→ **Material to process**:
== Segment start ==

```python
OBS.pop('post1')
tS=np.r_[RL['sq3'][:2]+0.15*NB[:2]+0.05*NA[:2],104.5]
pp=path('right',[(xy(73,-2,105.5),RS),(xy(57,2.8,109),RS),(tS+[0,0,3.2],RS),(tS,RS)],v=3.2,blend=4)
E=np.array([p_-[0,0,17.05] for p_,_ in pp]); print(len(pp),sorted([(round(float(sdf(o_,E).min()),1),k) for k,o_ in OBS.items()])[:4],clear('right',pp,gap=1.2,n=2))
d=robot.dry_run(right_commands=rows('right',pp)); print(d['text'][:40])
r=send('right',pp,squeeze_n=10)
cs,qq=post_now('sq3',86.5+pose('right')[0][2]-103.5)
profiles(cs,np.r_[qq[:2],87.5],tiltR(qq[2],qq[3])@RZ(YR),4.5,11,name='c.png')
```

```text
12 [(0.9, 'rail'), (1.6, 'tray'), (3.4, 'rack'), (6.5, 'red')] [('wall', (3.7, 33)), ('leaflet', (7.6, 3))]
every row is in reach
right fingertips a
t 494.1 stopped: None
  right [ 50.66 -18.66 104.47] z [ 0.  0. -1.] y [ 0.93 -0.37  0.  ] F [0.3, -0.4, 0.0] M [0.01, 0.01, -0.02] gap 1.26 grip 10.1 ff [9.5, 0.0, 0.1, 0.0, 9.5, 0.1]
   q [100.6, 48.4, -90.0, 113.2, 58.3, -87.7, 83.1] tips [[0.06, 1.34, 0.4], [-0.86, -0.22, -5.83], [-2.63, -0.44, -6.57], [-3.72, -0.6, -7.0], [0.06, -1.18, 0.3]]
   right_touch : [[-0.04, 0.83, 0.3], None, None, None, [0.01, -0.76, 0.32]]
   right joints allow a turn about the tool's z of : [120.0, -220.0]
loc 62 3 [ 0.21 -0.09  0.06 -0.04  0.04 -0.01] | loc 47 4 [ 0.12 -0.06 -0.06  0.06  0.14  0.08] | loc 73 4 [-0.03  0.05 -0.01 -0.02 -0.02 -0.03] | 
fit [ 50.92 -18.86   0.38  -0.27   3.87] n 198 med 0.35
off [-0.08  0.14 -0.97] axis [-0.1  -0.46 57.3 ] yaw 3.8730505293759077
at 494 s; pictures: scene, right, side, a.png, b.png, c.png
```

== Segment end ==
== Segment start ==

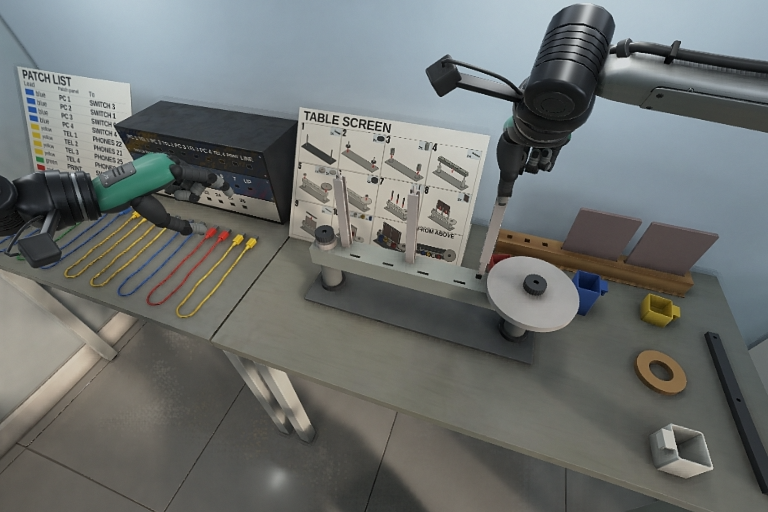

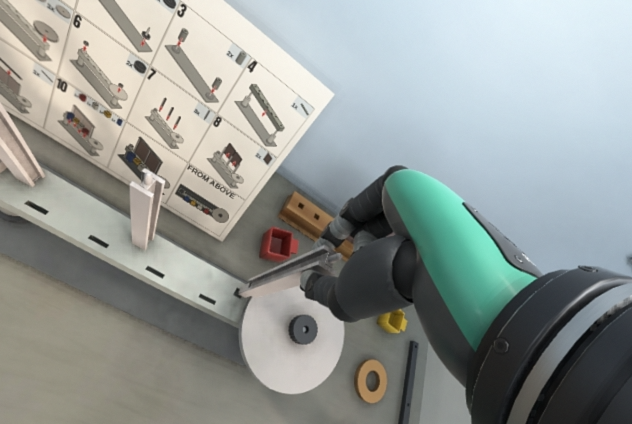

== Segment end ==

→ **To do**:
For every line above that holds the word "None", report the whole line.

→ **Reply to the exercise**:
t 494.1 stopped: None
   right_touch : [[-0.04, 0.83, 0.3], None, None, None, [0.01, -0.76, 0.32]]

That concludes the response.